Capitalized terms used but not defined herein shall have the meanings set
forth in the Rights Agreement.
WHEREAS, the Company and the Rights Agent entered into the Rights
Agreement specifying the terms of the Rights;
WHEREAS, the Company desires to amend the Rights Agreement in
accordance with Section 26 of the Rights Agreement;
WHEREAS, the Company proposes to enter into the Stock Purchase
Agreement, dated as of November 18, 2002 (the "Stock Purchase Agreement"), by
and among MMC Norilsk Nickel, Norimet, Limited. and the Company; and
WHEREAS, pursuant to Section 26 of the Rights Agreement, the Board of
Directors of the Company deems it advisable and in the best interest of its
stockholders to amend the Rights Agreement to enable the Company to enter into
the Stock Purchase Agreement and consummate the transactions contemplated
thereby without causing the Rights to become exercisable;
NOW, THEREFORE, in consideration of the premises and mutual
agreements set forth herein and in the Rights Agreement, the parties hereby
agree as follows:
Section 2. Amendments to Rights Agreement. The Rights Agreement is
hereby amended as set forth in this Section 1.

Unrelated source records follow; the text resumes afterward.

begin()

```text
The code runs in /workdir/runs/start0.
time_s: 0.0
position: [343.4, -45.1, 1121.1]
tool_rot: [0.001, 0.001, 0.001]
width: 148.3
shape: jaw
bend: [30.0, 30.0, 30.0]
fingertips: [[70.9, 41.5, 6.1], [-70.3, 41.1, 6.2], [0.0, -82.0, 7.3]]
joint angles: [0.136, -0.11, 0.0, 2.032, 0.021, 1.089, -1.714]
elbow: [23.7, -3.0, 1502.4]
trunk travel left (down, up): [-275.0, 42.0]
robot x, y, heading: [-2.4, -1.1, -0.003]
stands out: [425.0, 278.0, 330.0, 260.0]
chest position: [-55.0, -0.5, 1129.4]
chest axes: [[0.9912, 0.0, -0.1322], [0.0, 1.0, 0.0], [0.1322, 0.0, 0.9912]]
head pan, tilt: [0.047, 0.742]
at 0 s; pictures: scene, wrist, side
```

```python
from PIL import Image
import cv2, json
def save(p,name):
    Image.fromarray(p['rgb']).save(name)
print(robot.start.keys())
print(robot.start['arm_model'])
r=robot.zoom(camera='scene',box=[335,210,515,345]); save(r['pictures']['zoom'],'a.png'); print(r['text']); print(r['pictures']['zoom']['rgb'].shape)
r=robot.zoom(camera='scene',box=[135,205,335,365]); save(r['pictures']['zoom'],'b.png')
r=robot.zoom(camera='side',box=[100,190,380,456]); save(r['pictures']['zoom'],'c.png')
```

(a) The definition of "Acquiring Person" in Section
1(a) of the Rights Agreement is hereby amended by adding the
following sentence at the end thereof:
"Notwithstanding anything in this Agreement to the contrary,
none of MMC Norilsk Nickel, Norimet, Limited or any of their
Subsidiaries or Affiliates shall be deemed an Acquiring
Person solely by reason or as a result of the execution or
delivery of the Stock Purchase Agreement or the Stockholders
Agreement or the consummation of transactions contemplated
by either of such agreements, including, but not limited to:
(i) the issuance of shares of Common Stock by the Company to
Norimet, Limited pursuant to Article II of the Stock
Purchase Agreement, (ii) the tender offer for shares of
Common Stock by Norimet, Limited pursuant to Article IX of
the Stock Purchase Agreement and (iii) the acquisition of
shares of Common Stock pursuant to clause (iii) of Section
5.1(a) of the Stockholders Agreement."
(b) The definition of "Stock Acquisition Date" in
Section 1 of the Rights Agreement is hereby amended by adding the
following sentence to the end of paragraph (ee) of Section 1:
"A Stock Acquisition Date shall not occur as a result of the
execution or delivery of the Stock Purchase Agreement any
transaction contemplated thereby."
(c) The following definitions are hereby added to
Section 1 of the Rights Agreement in the appropriate alphabetical
order:
""Stock Purchase Agreement" means the Stock Purchase
Agreement, dated as of November 18, 2002, by and among MMC
Norilsk Nickel, Norimet Limited and the Company."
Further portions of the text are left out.